The above size and weight comparisons are to some extent incomplete since they do not consider the interchangeable lenses that both of these cameras require. Hence, you might want to study and compare the specifications of available lenses in order to get the full picture of the size and weight of the two camera systems.
As can be seen in the images above, the 1DX Mark II has a battery grip built in. This facilitates image-taking in portrait orientation and gives it additional battery power. In order to provide similar functionality for the SL2, Leica provides the HG-SCL6 vertical grip as an optional accessory (see here on eBay). The power pack in the SL2 can be charged via the USB port, which can be very convenient when travelling.
The adjacent table lists the principal physical characteristics of the two cameras alongside a wider set of alternatives. If you would like to visualize and compare a different camera combination, you can navigate to the CAM-parator app and make your selection from a broad list of cameras there.

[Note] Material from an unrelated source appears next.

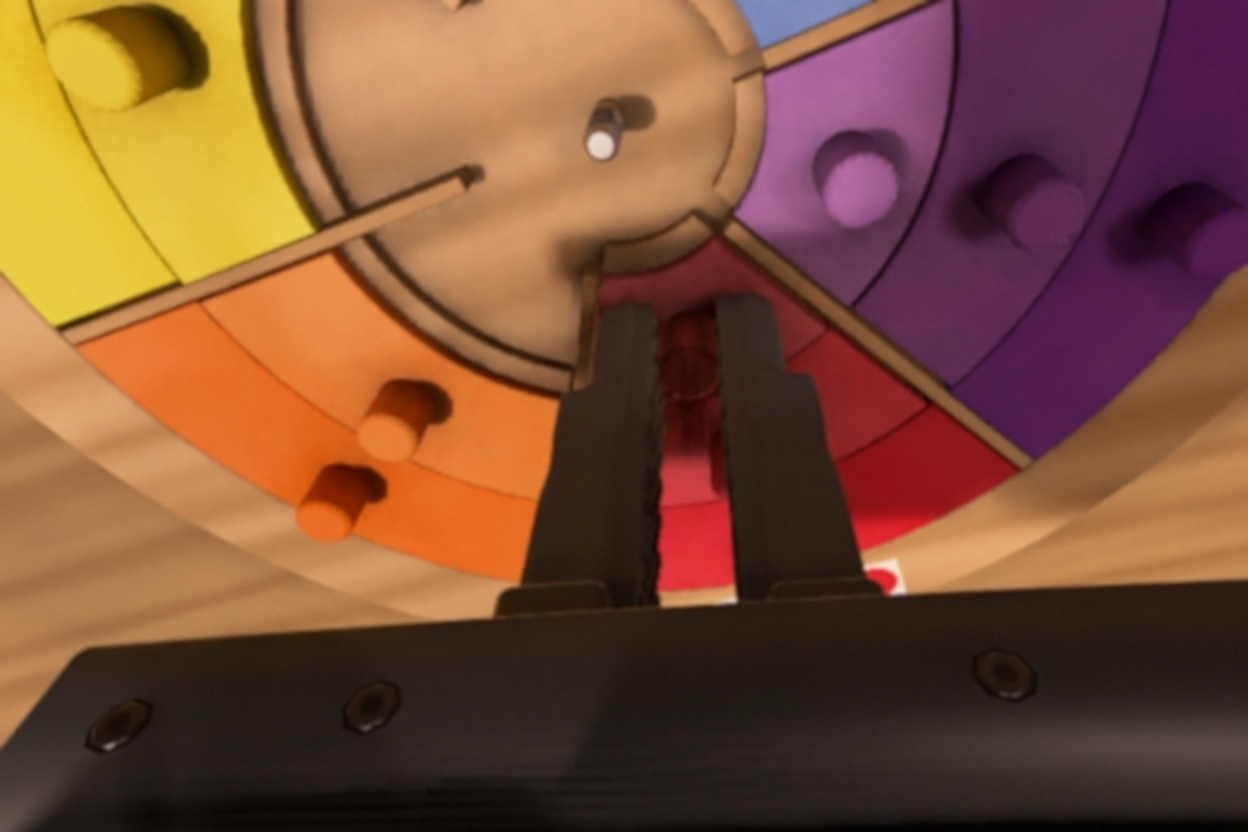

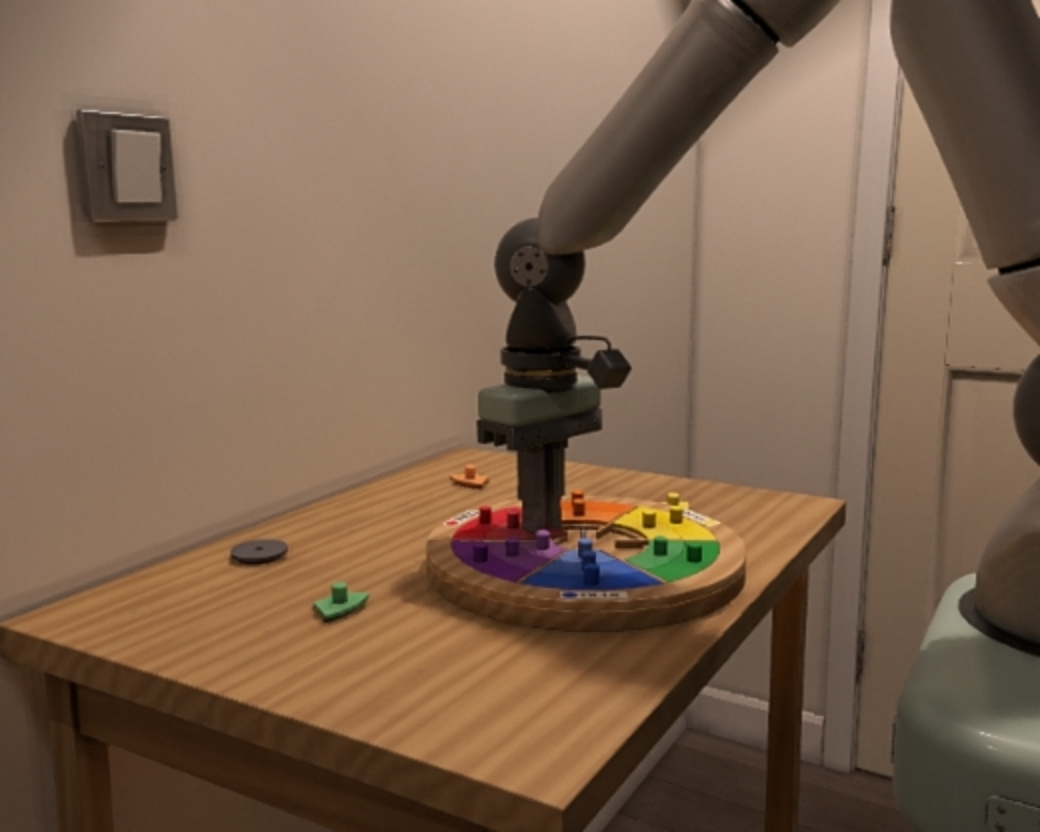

|Canon 1D X Mark II||6.2 in||6.6 in||3.3 in||54.0 oz||1210||Y||Feb 2016||5,999|
|Leica SL2||5.7 in||4.2 in||1.7 in||33.6 oz||370||Y||Nov 2019||5,999|
|Canon 1D X Mark III||6.2 in||6.6 in||3.3 in||50.8 oz||2850||Y||Jan 2020||6,499|
|Canon 6D Mark II||5.7 in||4.4 in||3.0 in||27.0 oz||1200||Y||Jun 2017||1,999|
|Canon 5DS||6.0 in||4.6 in||3.0 in||32.8 oz||700||Y||Feb 2015||3,699|
|Canon 1D C||6.2 in||6.5 in||3.3 in||54.5 oz||1120||Y||Apr 2012||14,999|
|Canon 5D Mark III||6.0 in||4.6 in||3.0 in||33.5 oz||950||Y||Mar 2012||3,499|
|Canon 6D||5.7 in||4.4 in||2.8 in||27.2 oz||1090||Y||Sep 2012||2,099|
|Canon 1D X||6.2 in||6.6 in||3.3 in||54.7 oz||1120||Y||Oct 2011||6,799|
|Canon 5D Mark II||6.0 in||4.5 in||3.0 in||30.0 oz||850||Y||Sep 2008||3,499|
|Canon 1Ds Mark III||5.9 in||6.3 in||3.1 in||48.9 oz||1800||Y||Aug 2007||7,999|
|Leica SL2-S||5.7 in||4.2 in||3.3 in||32.8 oz||510||Y||Dec 2020||4,895|
|Leica Q2||5.1 in||3.1 in||3.6 in||25.3 oz||370||Y||Mar 2019||4,995|
|Nikon D5||6.3 in||6.3 in||3.6 in||49.9 oz||3780||Y||Jan 2016||6,499|
|Panasonic S1||5.9 in||4.3 in||3.8 in||35.9 oz||400||Y||Feb 2019||2,499|
|Panasonic S1R||5.9 in||4.3 in||3.8 in||35.8 oz||380||Y||Feb 2019||3,699|
|Panasonic S1H||5.9 in||4.5 in||4.3 in||37.1 oz||400||Y||May 2019||3,999|
|Notes: Measurements and pricing do not include easily detachable parts, such as add-on or interchangeable lenses or optional viewfinders.|
Any camera decision will obviously take relative prices into account. The listed launch prices provide an indication of the market segment that the manufacturer of the cameras have been targeting. The two cameras under review were launched at the same price and fall into the same market segment. Usually, retail prices stay at first close to the launch price, but after several months, discounts become available. Later in the product cycle and, in particular, when the replacement model is about to appear, further discounting and stock clearance sales often push the camera price considerably down.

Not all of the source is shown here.